For more than 200 years, battery technology has advanced in waves. In 1800, Alessandro Volta invented the first battery providing continuous current. In 1859, Gaston Planté invented the lead acid battery, establishing a chemistry that dominated the commercial and industrial battery market for 150 years. In the 1960s and 1970s, NASA-funded research unleashed a new wave of electrochemical innovation. In 1991, Sony introduced the first commercial lithium ion battery, and the technology’s costs and performance have improved over the past 25 years as commercial giants LG, Samsung, Sony, Panasonic, and Tesla scaled up manufacturing.
Lithium ion dominates consumer electronics and electric vehicles, and Navigant Research reports that these batteries remain the leading form of energy storage for new projects worldwide—accounting for 83% of newly announced systems through the third quarter of 2016.
The growing need for grid storage to support solar and wind is providing energy to create a new wave of battery innovation.
“With more technologies such as sodium ion and flow batteries entering the picture, the big question for researchers and the electricity industry is, will the next generation include technologies other than lithium ion?” said Brittany Westlake, energy scientist in EPRI’s energy storage and distributed generation program. “The answer will vary depending on the application.”
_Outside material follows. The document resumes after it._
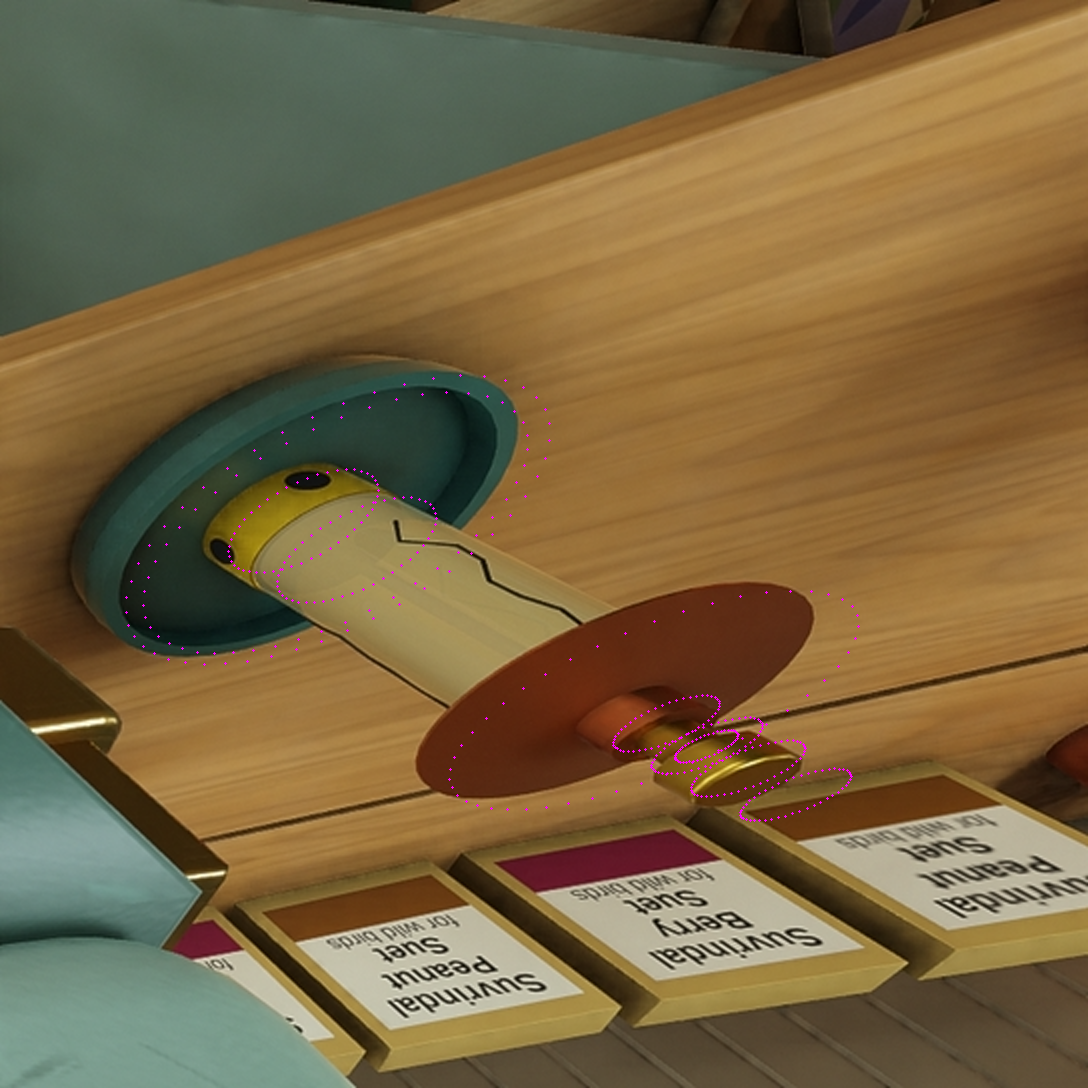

In mobile battery applications such as electric vehicles, high energy density is critical. For stationary applications such as substations, cost, cycle life, and duration are paramount.
Sodium Ion Technologies
Sodium ion batteries are similar to their lithium ion counterparts, but sodium ions replace the transport charge. In the battery’s discharge mode, electrons stripped from sodium atoms move through an external circuit to produce energy, while positive sodium ions are shuttled from the anode to the cathode, where they are intercalated (lodged) in the lattice structure.
“Think of intercalation as stuffing ping pong balls into spaced layers of chicken wire,” said Westlake.
The key advantages of sodium ion: Sodium is more naturally abundant, and the aqueous electrolyte (such as salt water) is safer. Because lithium is highly reactive with water, organic electrolytes must be used, and the batteries must be carefully packaged to prevent electrolyte evaporation and possible short circuit.
The disadvantage: Sodium ion batteries are 25% larger and much heavier, which can result in longer charge and discharge times, as well as a lower energy and power density. “Sodium ion batteries may not be the best choice to replace lithium ion in electric vehicles,” said Westlake. “But it could be competitive in stationary applications such as substations and remote grid-scale storage where weight and battery footprint are less important.”
Several sodium ion start-up companies have entered the race for stationary battery markets. One of them, Alveo, emerged from Stanford University a few years ago. “There are a number of competitive cell chemistries in the stationary battery market,” said Alveo Chief Executive Officer Colin Wessells. “Lead-acid, the current workhorse, is the cheapest but has a relatively short cycle life. Lithium ion has a good cycle life and costs are falling, but total costs for installed systems are still about $600 per kilowatt-hour.”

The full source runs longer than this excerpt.